Chaque scénario est lu et commenté par un comité de sélection, composé notamment de Gérard Henri. "Les jeunes ont le droit de dire ce qu’ils pensent. Des fois, ils chialent, ils ont l’impression d’être censurés, mais ils sont obligés de présenter leur scénario. C’est une obligation qui les suivra toute leur vie", explique celui qui a choisi les jeunes selon des critères très souples, comme leur intérêt et leur capacité de s’investir pendant neuf mois dans un projet.

L’équipe de création travaille en étroite collaboration avec 12 étudiants ou diplômés en communication qui assurent la réalisation et les aspects techniques du tournage. Le budget de près de 344 000 $, octroyé par le Fonds Jeunesse Québec, permet d’offrir aux deux équipes un salaire décent, un peu plus élevé que le salaire minimum. Pour les décors et les costumes de la dizaine de films à réaliser, il ne reste toutefois que 200 $. "On est habitués de se débrouiller", rappelle à la blague Rocky.

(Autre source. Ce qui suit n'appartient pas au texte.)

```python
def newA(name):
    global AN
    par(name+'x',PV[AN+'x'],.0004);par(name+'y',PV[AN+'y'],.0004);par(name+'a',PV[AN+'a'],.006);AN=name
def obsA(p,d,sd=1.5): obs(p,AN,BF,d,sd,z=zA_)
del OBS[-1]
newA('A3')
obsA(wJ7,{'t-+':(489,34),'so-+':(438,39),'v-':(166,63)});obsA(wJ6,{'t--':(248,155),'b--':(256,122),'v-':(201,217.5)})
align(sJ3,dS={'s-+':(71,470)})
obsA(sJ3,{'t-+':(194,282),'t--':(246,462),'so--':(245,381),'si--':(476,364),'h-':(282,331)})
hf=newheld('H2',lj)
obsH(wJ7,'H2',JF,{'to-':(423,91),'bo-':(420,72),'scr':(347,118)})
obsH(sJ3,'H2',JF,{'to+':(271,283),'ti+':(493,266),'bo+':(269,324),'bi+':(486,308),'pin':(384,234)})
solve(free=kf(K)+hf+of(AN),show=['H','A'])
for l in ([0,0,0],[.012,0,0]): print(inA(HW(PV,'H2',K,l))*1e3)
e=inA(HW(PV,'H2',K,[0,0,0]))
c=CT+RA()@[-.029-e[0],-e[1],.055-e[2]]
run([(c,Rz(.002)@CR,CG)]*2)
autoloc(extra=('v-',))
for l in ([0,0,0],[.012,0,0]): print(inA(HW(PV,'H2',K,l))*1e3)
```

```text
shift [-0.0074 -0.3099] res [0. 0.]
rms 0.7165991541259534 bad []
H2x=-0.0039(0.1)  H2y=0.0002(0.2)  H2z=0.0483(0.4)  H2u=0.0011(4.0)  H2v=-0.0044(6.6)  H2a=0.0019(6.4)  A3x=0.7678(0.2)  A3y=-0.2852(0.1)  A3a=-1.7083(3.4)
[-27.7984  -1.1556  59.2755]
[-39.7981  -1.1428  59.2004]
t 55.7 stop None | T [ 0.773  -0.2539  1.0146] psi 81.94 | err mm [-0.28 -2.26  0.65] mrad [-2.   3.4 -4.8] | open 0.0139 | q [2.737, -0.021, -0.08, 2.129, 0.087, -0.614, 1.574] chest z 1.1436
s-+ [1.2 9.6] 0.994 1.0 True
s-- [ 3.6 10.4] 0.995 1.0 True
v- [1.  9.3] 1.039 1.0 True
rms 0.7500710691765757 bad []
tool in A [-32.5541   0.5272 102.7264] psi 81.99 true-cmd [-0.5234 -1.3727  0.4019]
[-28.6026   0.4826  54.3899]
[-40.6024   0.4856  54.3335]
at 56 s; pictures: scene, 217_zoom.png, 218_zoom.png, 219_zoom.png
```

Sans frontières… géographiques
Faire du média le plus institutionnalisé le moyen de diffusion de jeunes décrocheurs fait partie des grands défis qui stimulent le fondateur de Travail sans frontières, Gérard Henri. "Historiquement, nous avons eu beaucoup de difficultés à être vu par les médias pour qui la réalité des jeunes était compliquée à traduire. Le défi se posait donc de le faire nous-même, avec les jeunes, et dans des conditions où ils allaient en retirer quelque chose."

Entouré d’un conseil des partenaires présidé par Alain Stanké et soutenu par une dizaine de précieux collaborateurs qui fournissent argent ou services, Gérard Henri est outillé pour produire une vaste programmation. Car le projet Télé sans frontières ne s’arrête pas là. Sur sa table de travail, il a déjà une pile de suggestions de reportages, des partenariats avec des écoles montréalaises notamment. Il est aussi question d’établir des collaborations avec les jeunes d’une agglomération lyonnaise engagés dans la production d’un magazine télévisée, ainsi que d’autres du Chili et de la Lituanie.

Dans les maisons de la culture, il veut présenter les reportages devant les personnes les plus concernées par la problématique, lesquelles seraient appelées à réagir au document. Leurs critiques pourraient entraîner des réajustements au montage. Bref, il veut renverser le processus télévisuel. À plus long terme, qui sait si Télé sans frontières ne pénétrera pas une chaîne traditionnelle… Un projet à surveiller.